Saturday, July 4, 2015

Homily (2) 14th sunday of Ordinary Time Year B: Fr. Michael Udoekpo

Homily (2) 14th Sunday of ordinary season year B: Fr.Michael Ufok Udoekpo

Readings: Ezekiel 2:2-5;Ps 123:1-4; 2 Cor 12:7-10 and Mark 6:1-6

Mission and Challenges of a Prophet

 The Bible readings of today speak of the challenges that faces a true prophet. First of  all a true prophet does not send himself. He is sent by God. He does not speak on his behalf but on behalf of the one who sent.  He or she is brave, courageous, truthful, and remains the conscience of his or her society, people and next door neighbor. Secondly, a prophet is human, and could even be weak in eloquence and stature.  Besides human weaknesses, he could be rejected by those he, or she is sent to evangelize. Thirdly, there may be many other forms of hardships and sufferings, a prophet must have to endure in the course of fulfilling his or her ministry.

 In the case Ezekiel’s ministry captured in today’s first reading, he was sent as a human prophet to preach to the rebellious Israelites.  His prophetic humanity is made clear repeatedly in the entire book of Ezekiel where he is constantly addressed by God, as ‘the son of man” or “mortal,” about 93 times. That Ezekiel knew that he was human, mortal, son of man, imperfect helped him relied totally on the grace of God in his prophecy of hope and change of heart to the exiled community of Israel in Babylon.

In the Gospel reading (Mark 6:1-6) , Jesus also called himself a prophet.
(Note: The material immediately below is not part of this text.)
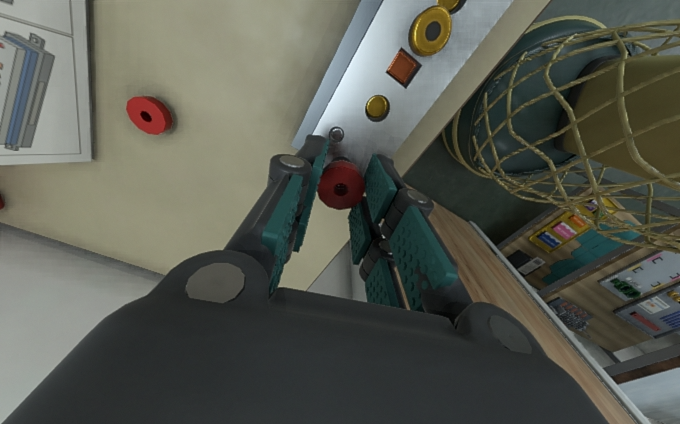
Having been insulted and rejected in his home town of Nazareth, Jesus said to himself, “a prophet is not without honor except in his native place among his own kin and his own house.” By calling himself a prophet Jesus recognizes his father who sent him to do his will: baptize the unbaptized, forgive sinners, teach courageously in the synagogue and healed the sick without charge. By calling himself a prophet,  in the likes of Jeremiah, Ezekiel and other Israel’s prophet, Jesus recognizes that human honor was immaterial to the mission that his father had sent him. In spite of his  hardships that span through the garden of Gethsameni and via delorosa and even to the cross(which we relived this afternoon in the Holy Land),  the spirit of the Lord was upon him (Luke 4:18), as he walked his way heroically to the calvary!

Saint Paul  in his mission to the Church in Corinth understood these challenges. In the 2nd reading Paul says, “a thorn in the flesh was given to me, to keep me from been too elated. Three times I begged the Lord about this, that it might leave me, but he said to me, “My grace is sufficient for you, for power is made perfect in weakness.” Throughout his missionary journeys, Paul, like Ezekiel, and Christ endured insults, hardships, rejections, persecutions, constraints and dishonor, for the sake of Christ.
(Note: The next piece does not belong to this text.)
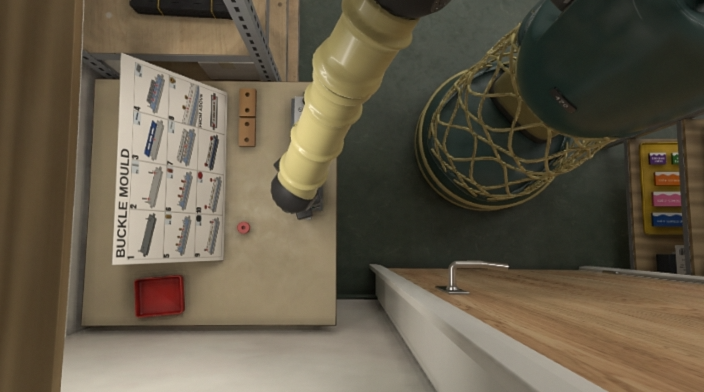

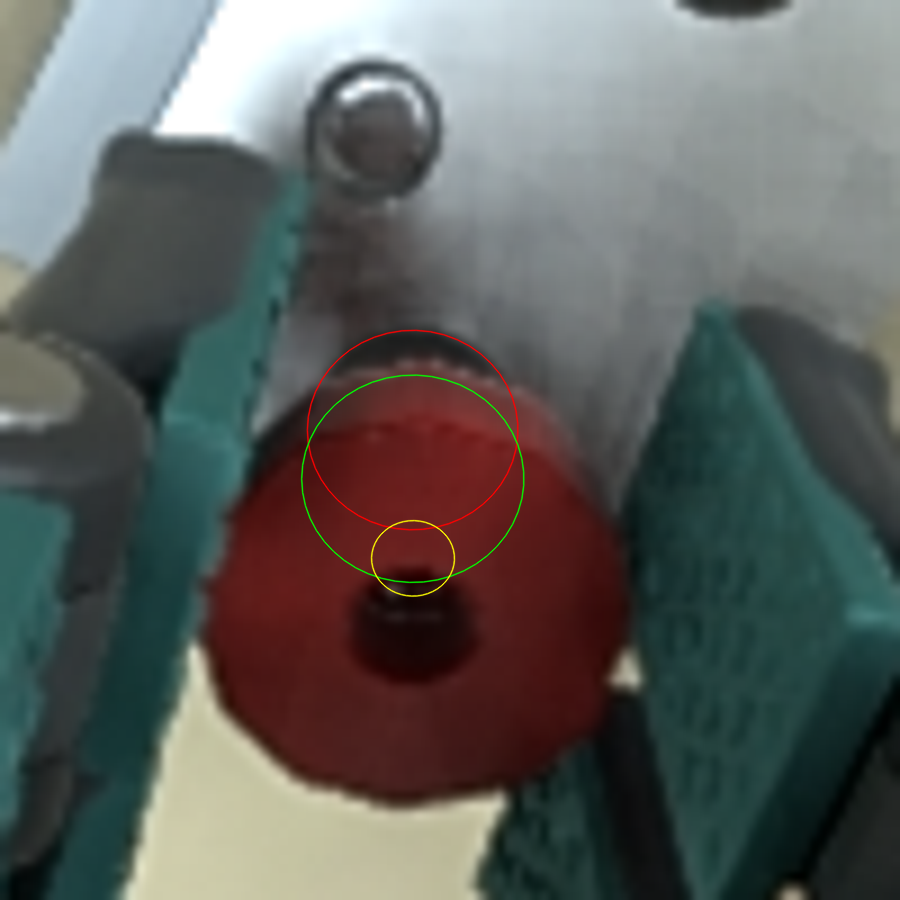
How many of us today in our various places of ministries first of all would be humble to recognize that we are human,  weak and vunerable? How many realizes that they are mere messengers, mortals, sons and daughters of men, like the prophets Ezekiel, or instruments in God’s hands?  Does dishonors, insults, persecutions and hardships, challenges stopped us from doing  the good that must be done(love our neighbors,  be charitable and forgiving), or from  preaching the gospel that needs be preached?

 Taking Ezekiel, Saint Paul and Christ our prophet as our prophetical models of depature, may we recognize that there is that hidden divine strength in a every seeming human weaknesses and dishonor we may face in the course of doing good,  evangelizing,or in the course of being faithfully and truly prophetic to our neighbors.